Given a string and $$$Q$$$ queries of the following kind, output the resulting string after all $$$Q$$$ queries have finished.

`l r`

: reverse the substring in the interval $$$[l,r]$$$.

(This problem appeared on the Croatian Programming Contest 2010, you can try to solve it here.)

Now some of you might know a clear solution already — to use a splay tree. While other BBSTs can work with this type of queries, the splay tree would be one of the most well known ones. However, I do not know how to implement splay trees, but I do know that the rope exists. After a few hours of thinking, I came up with this solution.

Let us manage a rope $$$R$$$ with the given string $$$S$$$ and the reversed string $$$S'$$$ concatenated. If we denote the original length of the string as $$$N$$$, the new length of the string in the rope would be $$$2N$$$.

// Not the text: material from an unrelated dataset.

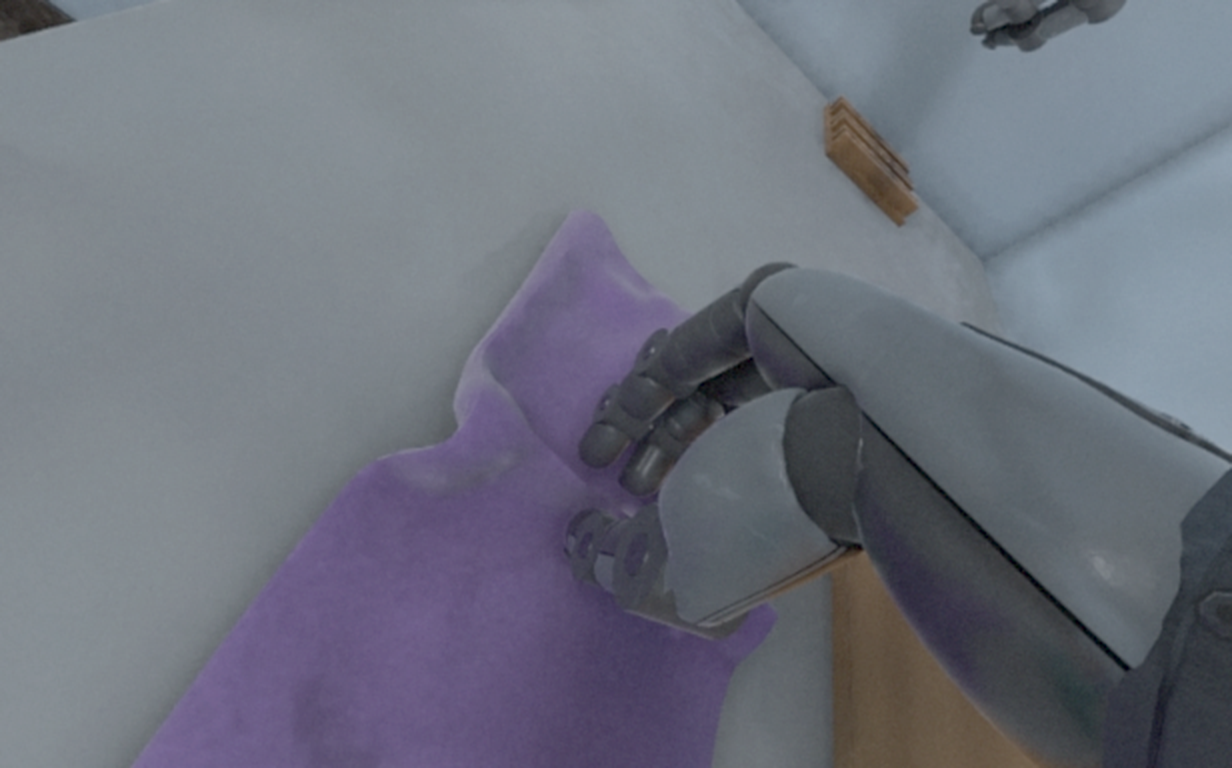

For all closed intervals $$$[l,r]$$$ representing a substring $$$s$$$, given that $$$1 \leq l \leq r \leq N$$$, we can also find a interval $$$[l',r']$$$ representing the reversed substring $$$s'$$$ in the same rope. And as clearly you may see, this interval $$$[l',r']$$$ corresponds to $$$[2N+1-r,2N+1-l]$$$. Now we can split the rope into five intervals based on these intervals we have found.

These five intervals I am speaking of are the two intervals we have (one from the query, one mirrored from that) and the three other intervals making up the rope. So the whole rope, represented by the five intervals, would be $$$[1,l)+[l,r]+(r,2N+1-r)+[2N+1-r,2N+1-l]+(2N+1-l,2N]$$$. Now we can swap the interval from the query with the mirrored interval. This new rope would be represented as $$$[1,l)+[2N+1-r,2N+1-l]+(r,2N+1-r)+[l,r]+(2N+1-l,2N]$$$, and would contain the new string and its mirrored one, concatenated. The time complexity for doing this operation would be $$$O(\log N)$$$, the same with the rope's time complexity.

Now for the output, we can save the result in a string and discard the latter half, as we do not need the reversed string now. The problem is solved.

The implementation of this solution is very simple, we can already use the functions given by the rope implementation (stated as "the most important" ones above). In my opinion, it is much simpler and easier to understand than implementing a splay tree. Last but not least, it also supports other operations possible on a rope (you can just mirror it on the reversed half as well). Thank you for reading, and as always, suggestions and questions are welcome.

On a side note, I am not claiming that I am the one to first come up with this solution (even though I may be), I am just amused with that such a solution exists. Before you downvote the post, please tell me the reason in the comments.

I think the SGI rope's constant factor is too large to make this useful under most contexts.

https://cses.fi/paste/5f59f9d91a30b1823efeda/

Here's my CSES submission for Cut and Paste which times out with a rope. Your trick requires way more cuts. I don't think it'll ever fit in the Substring Reversals time limits. Granted CSES is extremely strict on time limits, but still.